Oui. Le choix a été, comme disent les éthiciens, utilitariste : il fallait maximiser l’efficacité de la ressource dont on dispose, le vaccin, en l’administrant à ceux qui en ont le plus besoin. On aurait pu imaginer un autre dispositif, plus égalitaire, comme le tirage au sort, mais le Covid a des effets tellement différents selon l’âge ou d’autres facteurs de risque qu’il aurait été en fait inacceptable de ne pas en tenir compte. Dans des pandémies avec des virus très létaux, comme Ebola, il est plus souvent retenu : Il faut imaginer que quand on dispose de peu de vaccins et que la maladie est grave dans tous les cas, le tirage au sort peut devenir préférable car tout autre critère, même d’utilité, risque de sembler insupportable. Par exemple, dans le cas de l’épidémie d’Ebola en Afrique de l’Ouest, prioriser les soignants a pu être mal compris et a alimenté une défiance d’une partie de la population, qui leur reprochait d’être privilégiés.
Justement, sur quels critères les humanitaires trient-ils ?

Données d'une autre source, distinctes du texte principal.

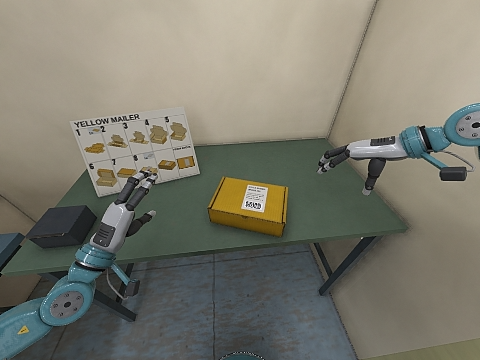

C’est quelque chose auquel ont beaucoup réfléchi les ONG, en particulier Médecins sans frontières (MSF). Quand on se trouve face à un désastre comme Ebola au Libéria, il est évident qu’il faut intervenir, mais la question est de savoir à quel endroit s’arrête l’assistance médicale. Par exemple, en 2014, au Libéria, au delà d’Ebola, les besoins de santé sont presque infinis si l’on arrive avec une médecine bien équipée. La logique choisie par les organisations humanitaires est de s’arrêter à la seule cause de l’intervention : ici, Ebola. Ils ne soigneront que ceux qui ont cette maladie, ce qui est un choix très arbitraire et difficile à faire. Les niveaux de mortalité infantile au Libéria pourrait justifier que les humanitaires aillent s’y installer ad vitam eternam. Mais comme le disait une campagne de MSF, il y a le monde entier dans leur salle d’attente : il faut donc choisir.